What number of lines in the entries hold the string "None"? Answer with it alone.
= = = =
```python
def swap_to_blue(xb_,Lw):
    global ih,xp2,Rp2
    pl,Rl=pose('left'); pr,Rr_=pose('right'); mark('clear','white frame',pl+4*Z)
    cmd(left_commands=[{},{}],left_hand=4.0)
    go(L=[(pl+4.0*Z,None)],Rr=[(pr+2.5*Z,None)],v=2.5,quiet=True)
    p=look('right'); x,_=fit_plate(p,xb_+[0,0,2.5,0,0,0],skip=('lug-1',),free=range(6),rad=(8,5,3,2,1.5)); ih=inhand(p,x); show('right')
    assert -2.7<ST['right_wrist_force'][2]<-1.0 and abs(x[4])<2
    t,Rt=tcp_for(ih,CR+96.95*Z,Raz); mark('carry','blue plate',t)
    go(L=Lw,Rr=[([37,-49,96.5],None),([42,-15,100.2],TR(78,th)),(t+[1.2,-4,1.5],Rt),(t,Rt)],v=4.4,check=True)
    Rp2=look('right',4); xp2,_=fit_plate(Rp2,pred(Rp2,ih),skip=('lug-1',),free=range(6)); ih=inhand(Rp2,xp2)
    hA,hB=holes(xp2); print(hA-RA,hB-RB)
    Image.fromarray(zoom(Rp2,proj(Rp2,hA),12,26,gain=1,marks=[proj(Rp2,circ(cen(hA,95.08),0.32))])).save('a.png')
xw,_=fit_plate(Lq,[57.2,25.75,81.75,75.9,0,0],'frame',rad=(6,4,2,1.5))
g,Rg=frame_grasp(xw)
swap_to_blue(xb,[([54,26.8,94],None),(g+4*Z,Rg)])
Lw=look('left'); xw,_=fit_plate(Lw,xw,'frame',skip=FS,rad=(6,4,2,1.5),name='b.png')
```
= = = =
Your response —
3